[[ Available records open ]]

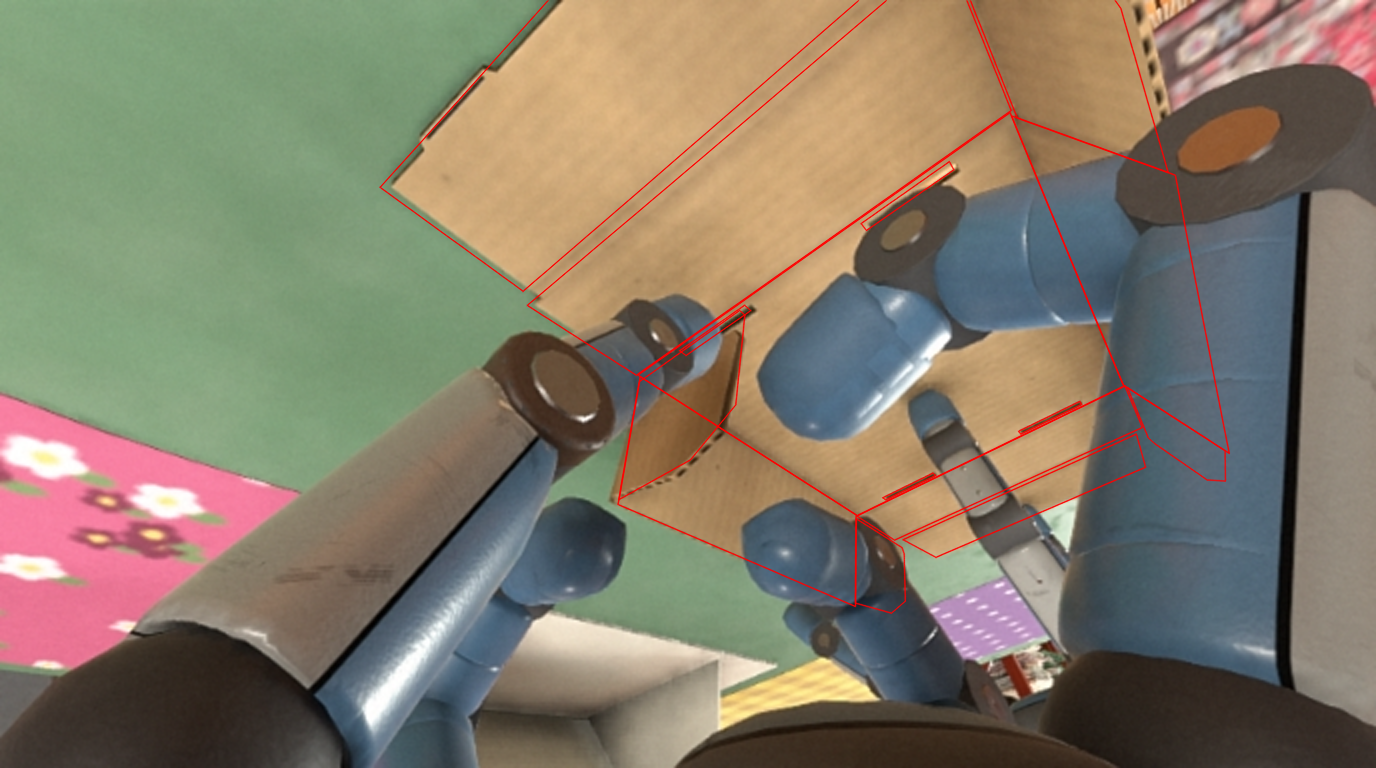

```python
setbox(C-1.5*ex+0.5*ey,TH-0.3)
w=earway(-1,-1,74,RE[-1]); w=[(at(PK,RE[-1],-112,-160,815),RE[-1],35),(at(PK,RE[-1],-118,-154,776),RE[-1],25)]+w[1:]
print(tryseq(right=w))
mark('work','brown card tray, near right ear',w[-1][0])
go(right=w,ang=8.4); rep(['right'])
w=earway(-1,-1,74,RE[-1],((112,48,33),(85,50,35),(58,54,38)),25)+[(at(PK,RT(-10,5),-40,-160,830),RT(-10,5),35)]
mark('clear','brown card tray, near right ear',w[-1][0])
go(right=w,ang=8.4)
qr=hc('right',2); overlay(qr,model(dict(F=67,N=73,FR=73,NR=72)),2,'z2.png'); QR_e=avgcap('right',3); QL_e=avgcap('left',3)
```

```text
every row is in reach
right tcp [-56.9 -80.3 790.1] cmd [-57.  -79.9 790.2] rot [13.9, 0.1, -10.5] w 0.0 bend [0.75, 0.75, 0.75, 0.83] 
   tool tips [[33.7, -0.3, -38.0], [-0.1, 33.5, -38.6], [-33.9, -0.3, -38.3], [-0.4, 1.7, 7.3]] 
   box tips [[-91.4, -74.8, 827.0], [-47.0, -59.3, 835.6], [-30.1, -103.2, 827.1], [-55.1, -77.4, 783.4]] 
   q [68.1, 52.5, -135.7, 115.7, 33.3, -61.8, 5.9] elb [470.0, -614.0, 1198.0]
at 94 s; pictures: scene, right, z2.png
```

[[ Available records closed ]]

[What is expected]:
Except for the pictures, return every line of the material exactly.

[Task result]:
```python
setbox(C-1.5*ex+0.5*ey,TH-0.3)
w=earway(-1,-1,74,RE[-1]); w=[(at(PK,RE[-1],-112,-160,815),RE[-1],35),(at(PK,RE[-1],-118,-154,776),RE[-1],25)]+w[1:]
print(tryseq(right=w))
mark('work','brown card tray, near right ear',w[-1][0])
go(right=w,ang=8.4); rep(['right'])
w=earway(-1,-1,74,RE[-1],((112,48,33),(85,50,35),(58,54,38)),25)+[(at(PK,RT(-10,5),-40,-160,830),RT(-10,5),35)]
mark('clear','brown card tray, near right ear',w[-1][0])
go(right=w,ang=8.4)
qr=hc('right',2); overlay(qr,model(dict(F=67,N=73,FR=73,NR=72)),2,'z2.png'); QR_e=avgcap('right',3); QL_e=avgcap('left',3)
```

```text
every row is in reach
right tcp [-56.9 -80.3 790.1] cmd [-57.  -79.9 790.2] rot [13.9, 0.1, -10.5] w 0.0 bend [0.75, 0.75, 0.75, 0.83] 
   tool tips [[33.7, -0.3, -38.0], [-0.1, 33.5, -38.6], [-33.9, -0.3, -38.3], [-0.4, 1.7, 7.3]] 
   box tips [[-91.4, -74.8, 827.0], [-47.0, -59.3, 835.6], [-30.1, -103.2, 827.1], [-55.1, -77.4, 783.4]] 
   q [68.1, 52.5, -135.7, 115.7, 33.3, -61.8, 5.9] elb [470.0, -614.0, 1198.0]
at 94 s; pictures: scene, right, z2.png
```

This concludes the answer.